柴静,真正的人性有无限可能。你什么意思?

人性是很复杂的,人性有很多种可能,而且浩如烟海,是恶是善,是正直还是奸诈,是昧良心还是做好人,都很复杂。

真正的人性应该有无穷的可能性。柴静说得很对。

真正受到伤害的人会感受到那些伤害,

好人希望别人也能避免这些伤害。

但是,还是有一些人,因为这些伤害,无论如何都想为难别人,也想让别人经历一些痛苦。

这些都是人性,真正的人性。

现实中,人性更是麻木不仁。即使它伤害了实施者或者是一只老虎,它也许只是一种表达沉默的仪式吗?

他们心里就没有一些真实的告白吗?没有赎罪吗?

但我相信,你出来混,迟早是要还的。

因为一个人的人性决定了他的人生,可能是无限可能,也可能只是死路一条。。。

真正的人性有无穷的可能性。

柴静的漫谈

1

几年前我采访了一个人。他被诬陷为妓女,证据就是妓女的口供。他被拘留了42天后被释放。校长当不了校长,儿子的婚姻也毁了。“他爸爸是个大流氓。人能好吗?”他起诉了16年,路上带不了两块钱,就叫人把包拿出来,给人捡吃的。我问他最难受的是什么?“最让人受不了的是,在党员大会上,我不是党员,”他说。

2

我们发现了一个15岁的妓女。“既然从头到尾什么都没发生,为什么我在警方的审讯记录上看到你明确说你和校长发生了性交易,而且时间地点都很清楚?”她说一切都是人定的。她是一名普通的中学生。她离家出走,来到一个车站。一个叫田的男人给她吃了饭,然后让她去卖淫挣钱。田想让校长做他的贷款担保人。贷款不合法,校长不同意。这个人想要报复,所以他要求这个女孩作证说她和校长有过非法的性关系。

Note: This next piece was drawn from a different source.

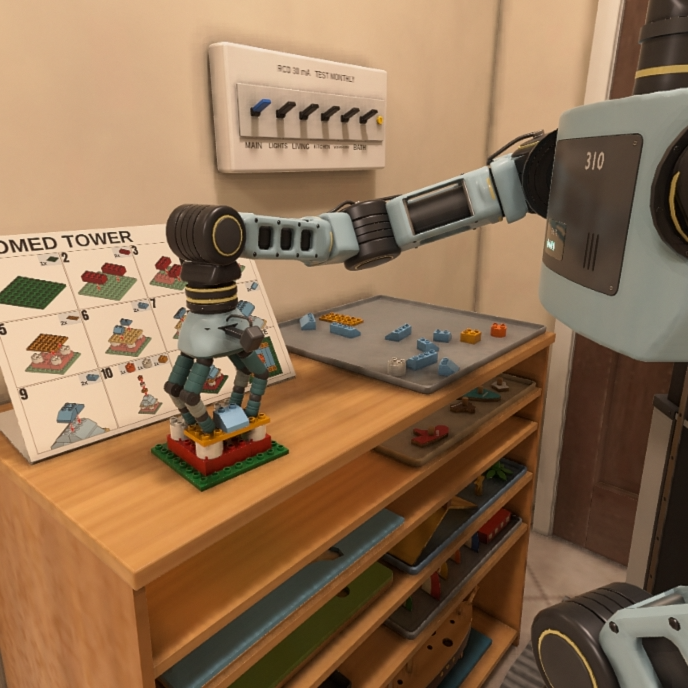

“你不说,我就把你扔到海里喂鱼。”她办完证,就回老家了。采访她时,她是一个孩子的母亲,说:“我只是想让老人好好照顾自己,所以因为年龄的原因,我向他深深道歉。我把它转述给了校长。他说,“十几年来,她只需要写一封信,澄清一切。你十几岁的时候不知道这件事的严重性,二十多岁的时候不知道吗?"

那位办错案的警官接受采访时已经年近四十。

案件已经纠正,他原来的认定程序和证据存在明显问题。我问他:“这么多年过去了,你有没有想过去看看李校长?”

他说:“我很忙,没时间,星期天也不休息。”

我拿出了校长的照片。“你还记得这张脸吗?”

他看了一会儿,平淡地说:“我不记得了。”

我采访老校长,谈到这个警官,问:“你恨他吗?”

“我当时就恨他,现在怕他受到惩罚。”

“为什么?”

“不要惩罚他。”

“为什么?

“我的第三个男孩和他差不多大。原谅他。原谅他。被惩罚的感觉很不好。”

我找到了陷害他的人。有人指给我看一个老人坐在门口晒太阳。他六十四岁,脑血栓,满脸都是斑。走路已经很困难,不会说话,但他能听懂我说的话,用棍子在地上划水。

“你能不能帮我回忆一下,十五六年前我在警察局的时候,你作证说这个人说他是个妓女。你还记得这个吗?”他点点头。

“有这种事吗?”他用棍子重重地砸在地上,是的。

“你亲眼看到了吗?”他点点头。

“你找到那个小女孩了吗?”

他抬起眼睛看了我一眼,让我看到了他16年前的样子。

我瞥了一眼他身后的房间。他住在一个橱柜大小的胶合板房间里,被子卷成一团,旁边放着一个装满泥土的碗。苍蝇笔直地飞着。

邻居说:“他儿子和老婆一天给他送一次饭。”

我问他:“现在有人照顾你吗?”

他摇了摇头。

今天看了《杨麻将》这部剧,回忆起这个节目。这部剧是美国普利策奖获奖剧,哥白尼写于1976。很简单,只有两个字。一开始我以为两个老人之间会有感情,但往下看,却不是。一瞬间,我震惊了,觉得这是对人性阴暗面的讽刺和控诉。再看一遍,果然不是。最后我觉得应该有一个很可惜的结局,救赎和理解,没有,戏演完了,我对袁弘说:“这戏可以一直演下去了。”

因为真正的人性是有无限可能的。